Cross-embodied Co-design for Dexterous Hands

TL;DR

The paper presents a cross-embodiment co-design framework that jointly optimizes robot hand morphology and morphology-conditioned control policies to tackle dexterous manipulation. By combining grammar-based hand generation, graph-encoded design representations, and a cross-embodiment policy trained across design families, the approach enables rapid sim-to-real design evaluation and fabrication of functional hands within 24 hours. Key findings show morphology dominates manipulation performance, with zero-shot real-world rotation demonstrated on unseen objects and multiple hands, validating the practicality of the end-to-end pipeline. The work advances dexterous robotics by enabling scalable, task-driven hand design that bridges simulation and real hardware through realistic grammars, GNN-based design embeddings, and efficient search strategies.

Abstract

Dexterous manipulation is limited by both control and design, without consensus as to what makes manipulators best for performing dexterous tasks.
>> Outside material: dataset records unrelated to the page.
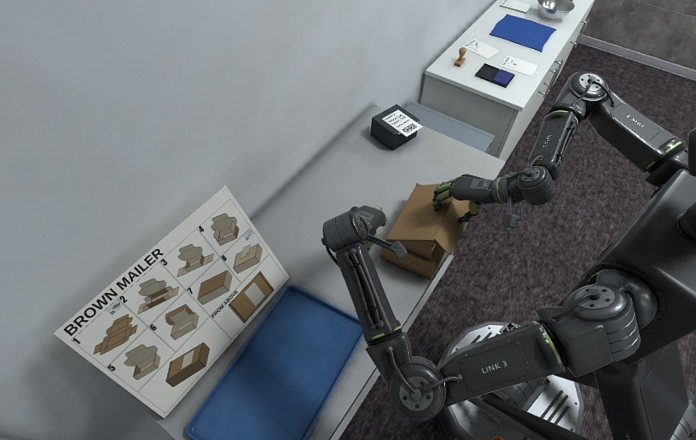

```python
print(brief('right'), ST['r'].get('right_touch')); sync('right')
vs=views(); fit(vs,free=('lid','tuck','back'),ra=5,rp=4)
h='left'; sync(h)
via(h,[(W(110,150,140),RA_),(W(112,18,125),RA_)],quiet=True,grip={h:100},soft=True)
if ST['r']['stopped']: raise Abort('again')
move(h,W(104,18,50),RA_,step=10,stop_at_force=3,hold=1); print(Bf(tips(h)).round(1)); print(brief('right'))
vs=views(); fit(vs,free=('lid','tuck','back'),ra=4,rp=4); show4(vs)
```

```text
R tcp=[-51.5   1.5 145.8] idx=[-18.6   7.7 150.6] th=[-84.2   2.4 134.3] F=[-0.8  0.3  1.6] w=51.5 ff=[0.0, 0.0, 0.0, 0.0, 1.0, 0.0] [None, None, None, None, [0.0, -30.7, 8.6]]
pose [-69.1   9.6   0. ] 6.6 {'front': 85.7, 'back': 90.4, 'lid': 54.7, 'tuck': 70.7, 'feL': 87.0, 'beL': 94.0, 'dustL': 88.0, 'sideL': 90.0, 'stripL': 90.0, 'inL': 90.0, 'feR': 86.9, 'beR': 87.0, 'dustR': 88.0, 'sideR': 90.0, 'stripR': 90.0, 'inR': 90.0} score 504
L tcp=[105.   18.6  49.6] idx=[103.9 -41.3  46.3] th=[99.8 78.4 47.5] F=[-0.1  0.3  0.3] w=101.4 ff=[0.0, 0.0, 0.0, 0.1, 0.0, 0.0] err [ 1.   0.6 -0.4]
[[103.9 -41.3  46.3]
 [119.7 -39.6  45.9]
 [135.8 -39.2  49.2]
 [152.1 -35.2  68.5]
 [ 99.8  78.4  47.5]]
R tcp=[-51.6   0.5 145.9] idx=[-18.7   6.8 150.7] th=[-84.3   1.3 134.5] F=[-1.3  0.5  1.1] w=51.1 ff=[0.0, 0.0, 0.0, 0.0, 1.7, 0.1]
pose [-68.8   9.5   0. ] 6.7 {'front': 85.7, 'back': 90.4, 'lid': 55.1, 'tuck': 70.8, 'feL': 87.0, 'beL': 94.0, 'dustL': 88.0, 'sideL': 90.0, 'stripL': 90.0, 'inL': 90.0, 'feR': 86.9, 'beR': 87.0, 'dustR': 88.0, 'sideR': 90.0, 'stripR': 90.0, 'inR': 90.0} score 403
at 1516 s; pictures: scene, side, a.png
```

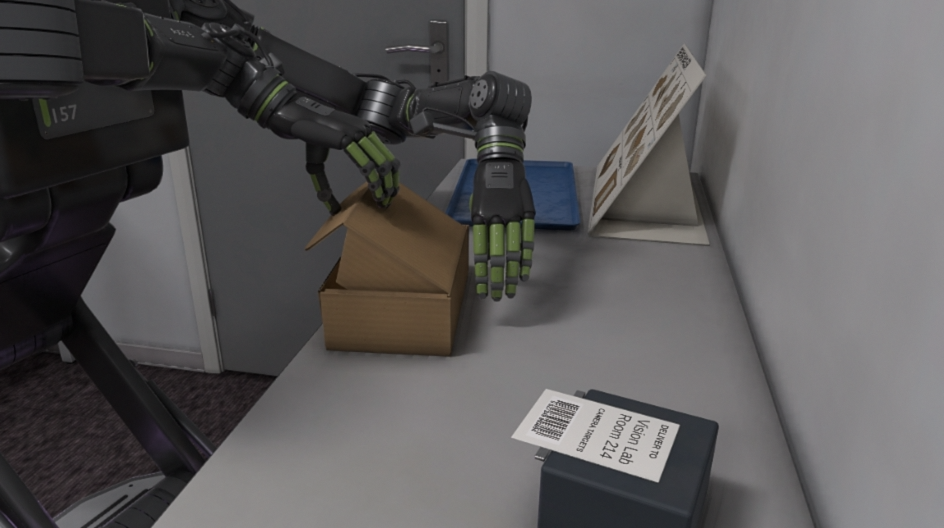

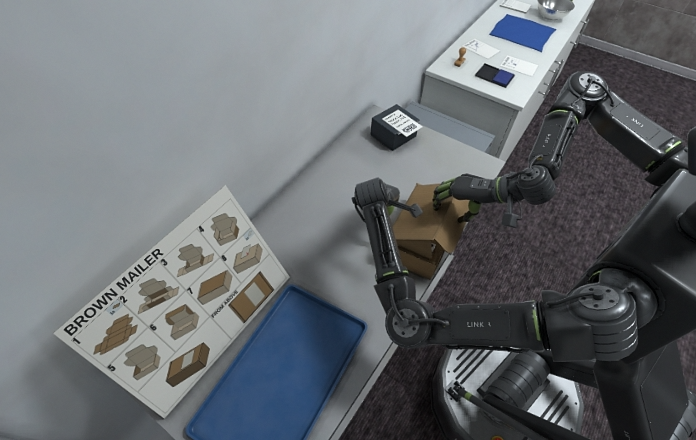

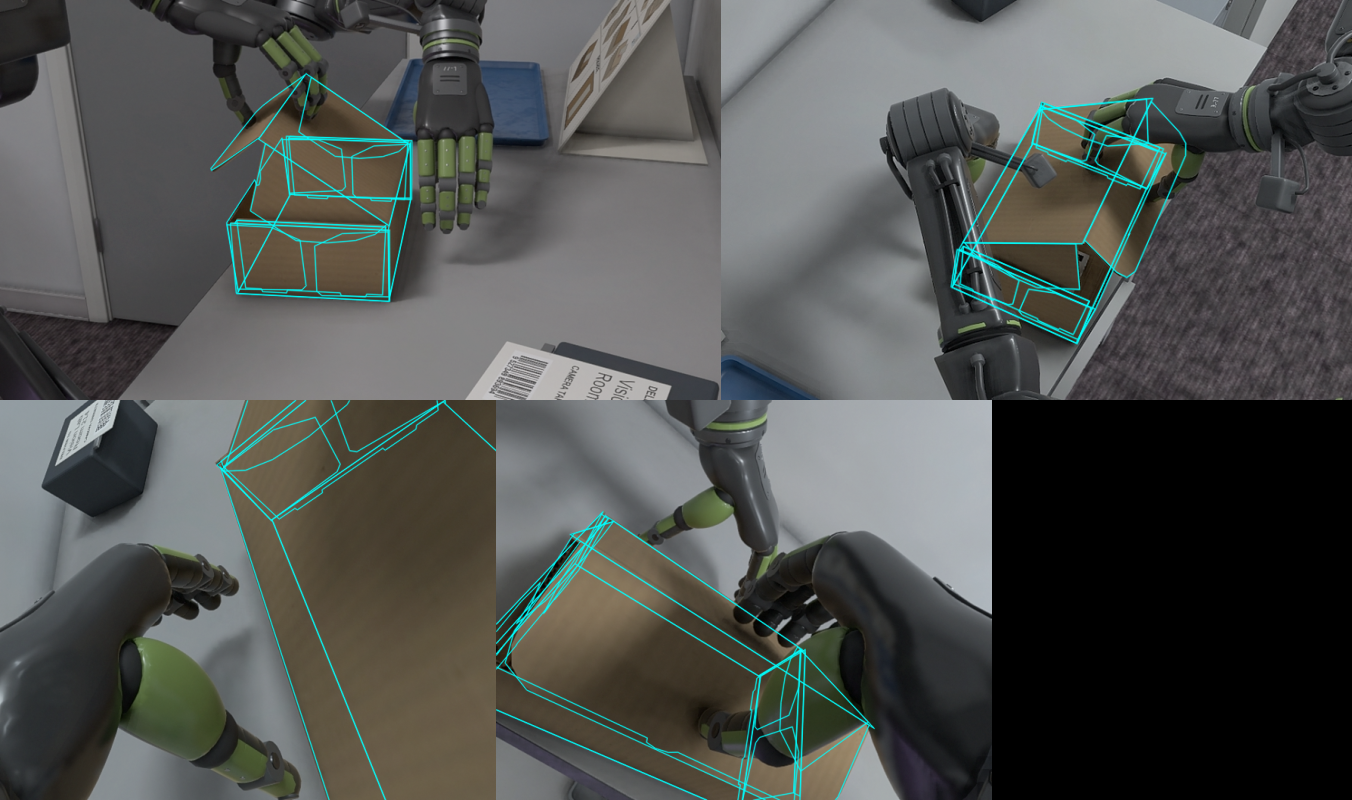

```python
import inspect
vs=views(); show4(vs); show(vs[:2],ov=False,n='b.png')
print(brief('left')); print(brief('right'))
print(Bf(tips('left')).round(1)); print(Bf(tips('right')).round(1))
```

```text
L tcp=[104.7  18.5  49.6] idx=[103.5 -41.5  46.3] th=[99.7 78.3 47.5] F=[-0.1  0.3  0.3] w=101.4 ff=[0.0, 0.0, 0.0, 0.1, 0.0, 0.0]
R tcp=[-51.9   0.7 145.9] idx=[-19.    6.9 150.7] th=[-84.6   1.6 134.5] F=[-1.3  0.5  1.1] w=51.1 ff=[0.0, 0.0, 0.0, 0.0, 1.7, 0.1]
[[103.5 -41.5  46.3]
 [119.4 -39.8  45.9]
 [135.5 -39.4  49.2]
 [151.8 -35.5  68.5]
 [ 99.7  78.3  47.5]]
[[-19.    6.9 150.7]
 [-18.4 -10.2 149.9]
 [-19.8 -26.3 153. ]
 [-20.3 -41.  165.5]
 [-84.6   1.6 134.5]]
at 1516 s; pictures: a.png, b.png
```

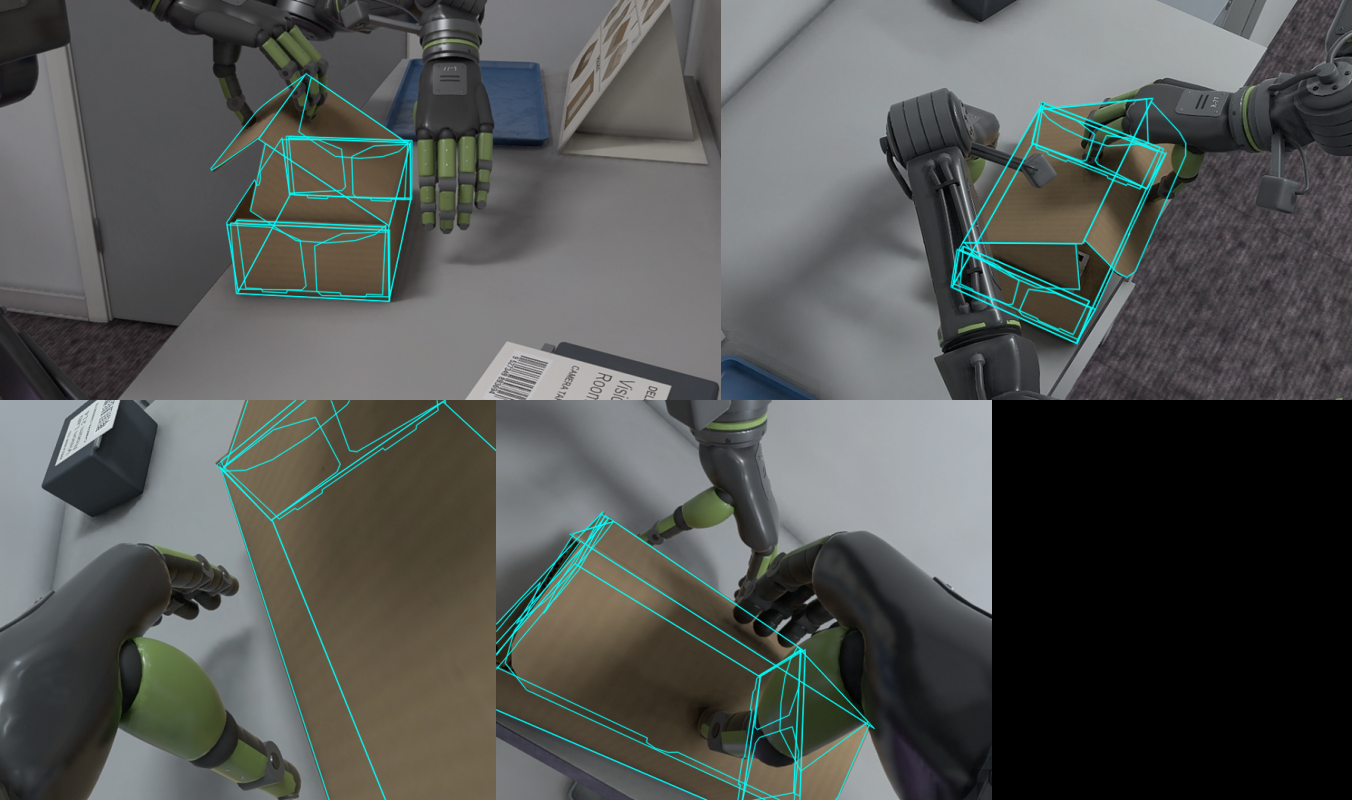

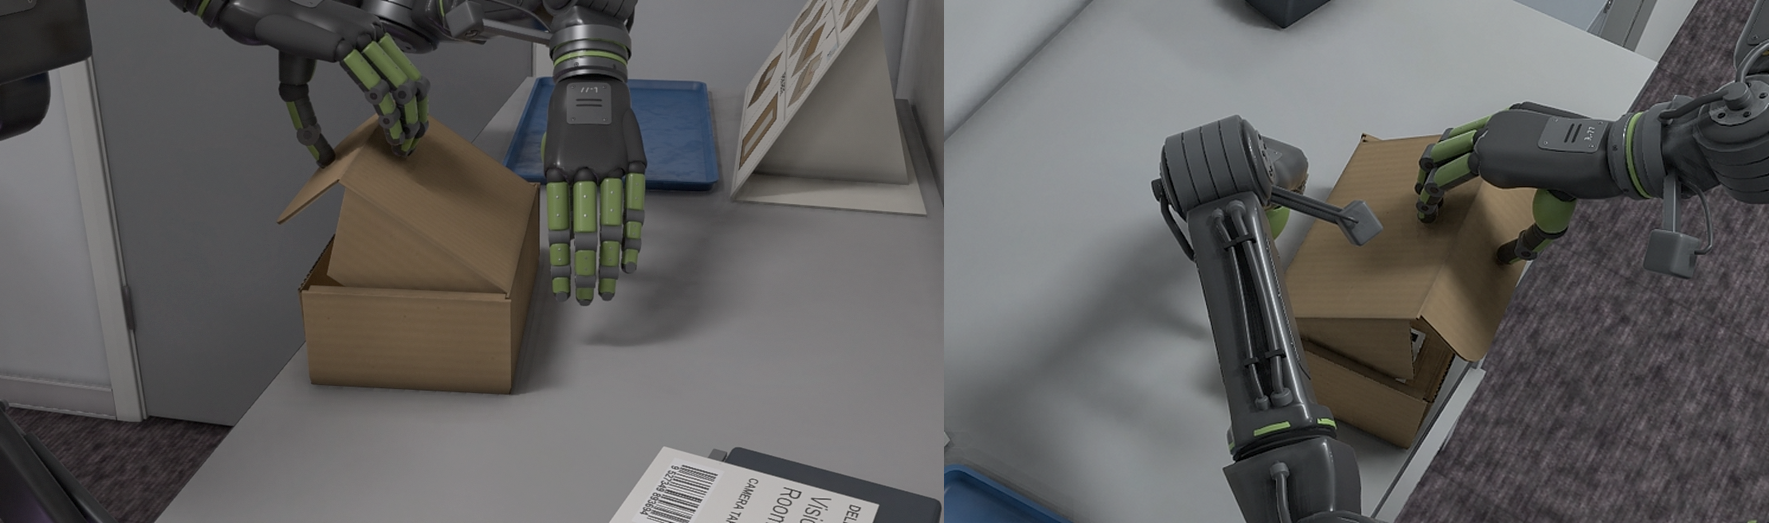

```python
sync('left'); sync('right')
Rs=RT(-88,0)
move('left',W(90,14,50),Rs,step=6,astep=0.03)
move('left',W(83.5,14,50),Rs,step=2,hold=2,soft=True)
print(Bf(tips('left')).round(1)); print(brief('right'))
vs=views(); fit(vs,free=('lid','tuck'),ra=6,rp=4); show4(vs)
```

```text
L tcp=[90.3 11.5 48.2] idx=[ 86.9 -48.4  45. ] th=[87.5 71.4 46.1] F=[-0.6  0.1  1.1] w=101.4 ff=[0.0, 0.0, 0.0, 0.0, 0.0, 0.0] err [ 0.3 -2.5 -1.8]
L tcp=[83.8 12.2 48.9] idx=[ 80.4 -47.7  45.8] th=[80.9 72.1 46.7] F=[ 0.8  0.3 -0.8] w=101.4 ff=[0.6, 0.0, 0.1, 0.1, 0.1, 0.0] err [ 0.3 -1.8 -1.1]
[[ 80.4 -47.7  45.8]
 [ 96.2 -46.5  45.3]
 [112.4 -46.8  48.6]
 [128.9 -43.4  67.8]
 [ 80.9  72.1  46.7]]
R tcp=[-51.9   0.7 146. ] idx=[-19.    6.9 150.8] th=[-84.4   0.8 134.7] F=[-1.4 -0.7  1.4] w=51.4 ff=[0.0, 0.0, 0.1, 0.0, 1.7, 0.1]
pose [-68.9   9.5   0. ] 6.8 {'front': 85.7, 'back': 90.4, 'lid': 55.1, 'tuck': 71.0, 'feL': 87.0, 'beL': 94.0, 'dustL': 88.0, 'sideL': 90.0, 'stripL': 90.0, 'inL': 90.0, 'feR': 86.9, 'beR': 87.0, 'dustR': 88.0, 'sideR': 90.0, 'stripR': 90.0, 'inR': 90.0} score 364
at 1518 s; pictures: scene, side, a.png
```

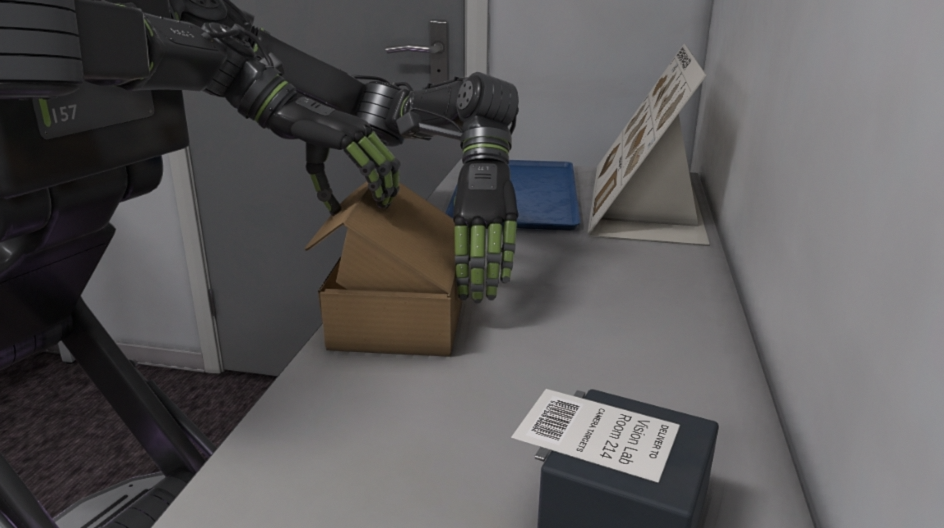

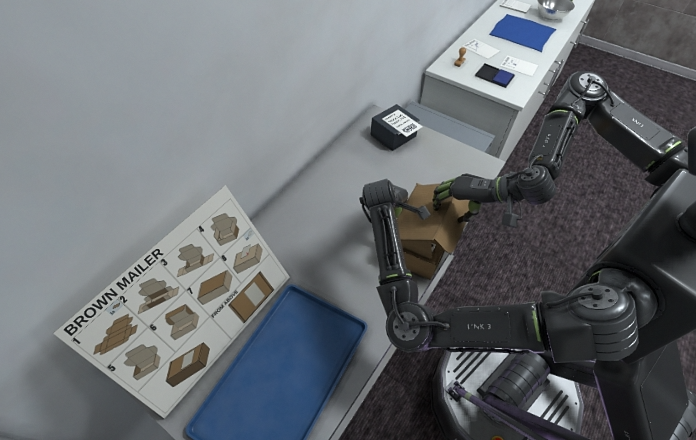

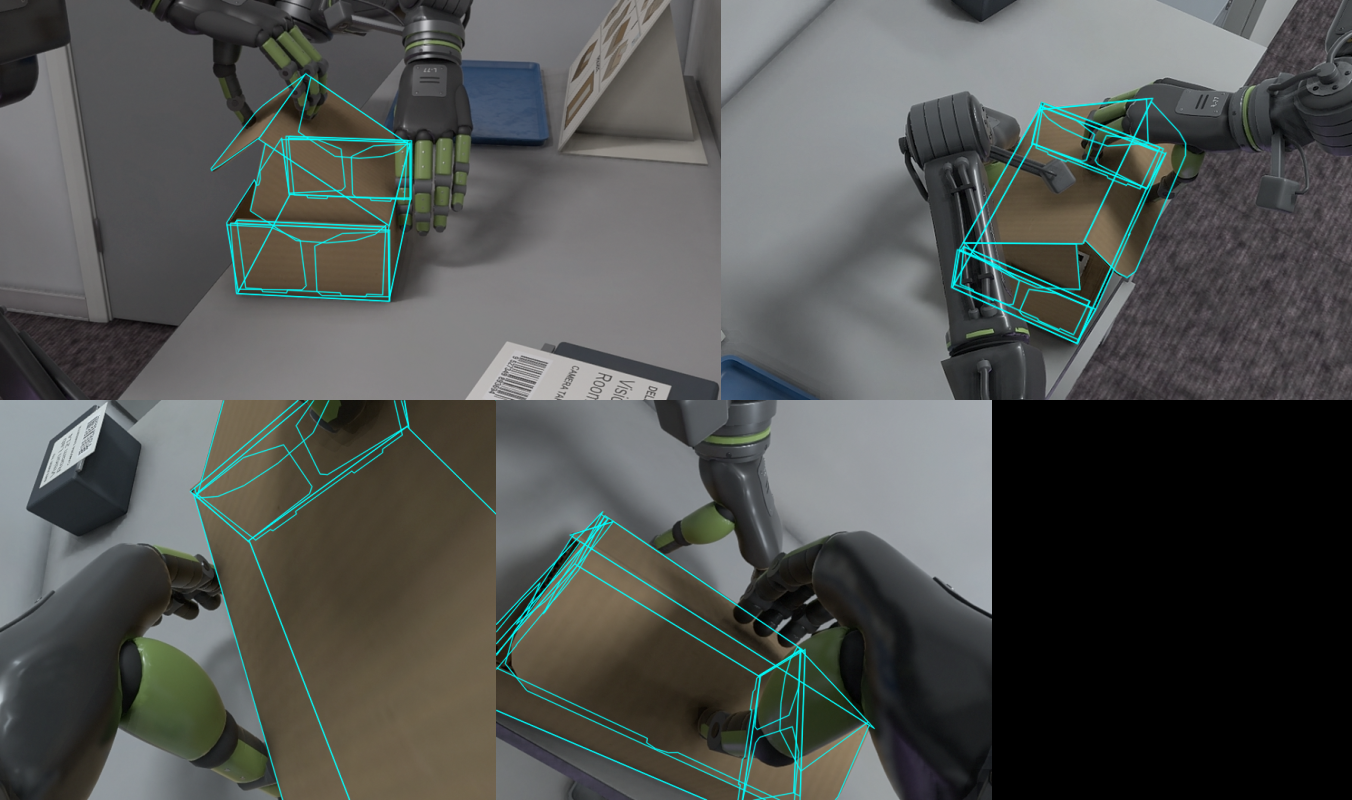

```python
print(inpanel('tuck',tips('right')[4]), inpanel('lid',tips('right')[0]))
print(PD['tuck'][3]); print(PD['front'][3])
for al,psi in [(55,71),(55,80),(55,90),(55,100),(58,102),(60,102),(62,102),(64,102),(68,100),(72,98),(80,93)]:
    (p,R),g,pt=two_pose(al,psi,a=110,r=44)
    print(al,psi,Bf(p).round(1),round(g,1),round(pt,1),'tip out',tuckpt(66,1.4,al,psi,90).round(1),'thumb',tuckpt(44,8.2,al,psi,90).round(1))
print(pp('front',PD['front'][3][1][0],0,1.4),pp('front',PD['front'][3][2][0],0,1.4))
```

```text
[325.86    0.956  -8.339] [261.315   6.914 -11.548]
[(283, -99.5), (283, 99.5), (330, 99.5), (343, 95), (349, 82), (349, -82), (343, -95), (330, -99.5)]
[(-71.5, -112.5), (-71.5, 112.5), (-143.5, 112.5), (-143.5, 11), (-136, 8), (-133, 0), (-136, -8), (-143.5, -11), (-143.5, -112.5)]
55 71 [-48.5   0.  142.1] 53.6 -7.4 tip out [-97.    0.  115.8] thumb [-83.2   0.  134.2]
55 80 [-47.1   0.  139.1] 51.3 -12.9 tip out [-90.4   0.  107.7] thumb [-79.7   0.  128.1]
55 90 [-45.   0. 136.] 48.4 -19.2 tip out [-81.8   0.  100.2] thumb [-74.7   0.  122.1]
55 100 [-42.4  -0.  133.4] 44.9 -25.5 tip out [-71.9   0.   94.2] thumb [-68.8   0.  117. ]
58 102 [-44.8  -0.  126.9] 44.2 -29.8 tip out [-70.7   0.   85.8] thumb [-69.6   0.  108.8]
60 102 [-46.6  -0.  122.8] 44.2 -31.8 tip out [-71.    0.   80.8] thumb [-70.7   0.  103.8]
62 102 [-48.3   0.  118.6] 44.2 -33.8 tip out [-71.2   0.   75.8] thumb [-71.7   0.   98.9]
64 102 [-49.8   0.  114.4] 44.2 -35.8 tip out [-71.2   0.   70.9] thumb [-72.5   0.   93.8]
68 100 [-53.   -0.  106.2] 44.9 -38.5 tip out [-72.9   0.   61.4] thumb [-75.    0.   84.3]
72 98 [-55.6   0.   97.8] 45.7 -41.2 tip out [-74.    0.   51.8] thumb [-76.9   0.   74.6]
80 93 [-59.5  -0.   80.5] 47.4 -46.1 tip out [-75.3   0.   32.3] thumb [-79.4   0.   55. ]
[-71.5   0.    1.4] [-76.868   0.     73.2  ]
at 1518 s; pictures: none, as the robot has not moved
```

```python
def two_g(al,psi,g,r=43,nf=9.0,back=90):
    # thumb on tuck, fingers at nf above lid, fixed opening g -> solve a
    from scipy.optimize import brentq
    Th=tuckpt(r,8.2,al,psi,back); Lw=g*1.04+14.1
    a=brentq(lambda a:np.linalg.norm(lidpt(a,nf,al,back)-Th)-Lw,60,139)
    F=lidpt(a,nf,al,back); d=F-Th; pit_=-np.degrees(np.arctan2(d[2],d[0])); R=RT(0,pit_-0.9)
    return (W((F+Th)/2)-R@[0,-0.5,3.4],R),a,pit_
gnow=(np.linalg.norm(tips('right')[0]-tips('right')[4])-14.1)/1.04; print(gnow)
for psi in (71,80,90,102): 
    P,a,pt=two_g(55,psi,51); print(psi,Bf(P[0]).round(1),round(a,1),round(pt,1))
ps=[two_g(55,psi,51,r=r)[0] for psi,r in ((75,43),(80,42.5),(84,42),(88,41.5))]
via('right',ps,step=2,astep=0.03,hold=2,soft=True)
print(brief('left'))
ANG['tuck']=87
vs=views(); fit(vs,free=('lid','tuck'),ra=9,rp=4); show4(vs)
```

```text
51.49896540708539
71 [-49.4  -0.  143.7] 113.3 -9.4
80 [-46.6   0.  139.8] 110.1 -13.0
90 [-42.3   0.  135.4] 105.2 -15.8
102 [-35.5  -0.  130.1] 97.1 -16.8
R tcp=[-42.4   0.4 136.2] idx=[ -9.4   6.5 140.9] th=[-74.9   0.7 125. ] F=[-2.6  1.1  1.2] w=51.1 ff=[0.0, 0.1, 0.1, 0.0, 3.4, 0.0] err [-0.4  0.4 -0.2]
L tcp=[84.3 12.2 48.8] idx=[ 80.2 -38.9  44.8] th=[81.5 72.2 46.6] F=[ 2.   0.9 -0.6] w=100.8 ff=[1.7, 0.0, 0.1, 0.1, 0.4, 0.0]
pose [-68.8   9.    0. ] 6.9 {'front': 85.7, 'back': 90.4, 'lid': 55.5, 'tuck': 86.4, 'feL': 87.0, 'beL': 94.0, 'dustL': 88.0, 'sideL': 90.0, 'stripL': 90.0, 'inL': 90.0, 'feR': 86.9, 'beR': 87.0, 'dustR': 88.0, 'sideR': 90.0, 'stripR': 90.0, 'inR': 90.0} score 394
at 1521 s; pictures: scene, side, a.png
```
This raises a fundamental challenge: how should we design and control robot manipulators that are optimized for dexterity? We present a co-design framework that learns task-specific hand morphology and complementary dexterous control policies. The framework supports 1) an expansive morphology search space including joint, finger, and palm generation, 2) scalable evaluation across the wide design space via morphology-conditioned cross-embodied control, and 3) real-world fabrication with accessible components. We evaluate the approach across multiple dexterous tasks, including in-hand rotation with simulation and real deployment. Our framework enables an end-to-end pipeline that can design, train, fabricate, and deploy a new robotic hand in under 24 hours. The full framework will be open-sourced and available on our website.

Figures (16)

• Figure 1: We present our cross-embodied co-design framework for dexterous hands that jointly optimize control policies and hardware design. Four co-design hands are deployed sim-to-real.
• Figure 2: Overview of our method. Stage 1: We first randomly sample embodiments, including morphology and degrees of freedom. We then pre-train a morphology-conditioned policy across embodiments. Stage 2: The design is generated using modular grammars, with assembly rules selected based on prior performance. The cross-embodied policy is then deployed to evaluate different designs in simulation. Stage 3: Best designs and fine tuned control are then manufactured and deployed on real hardware across unseen objects.
• Figure 3: Left to Right. 1) Variable finger length of 1-10 using flat modular stacks. 2) Example embodiment with varying degrees of freedom with fingers of 3 or 4 servo motors. 3) Fingertip Variations 4) Finger number and example embodiment variations.
• Figure 4: Top Left: Three finger co-design hand, best design found by algorithm. Top Right: Five finger symmetric co-design hand. Bottom Left: Four finger co-design hand with thin fingertips. Bottom Right: Five finger anthropomorphic baseline.
• Figure 5: Top Left: Grasping task with hold time over a minute and quick grasps ($<$ 0.1 sec).Bottom: Best found design of flipping task where an object rotates along the z-axis using a fixed wrist. Bottom Right: Normalized reward of best design for Flipping, Grasping, and In-Hand Rotation.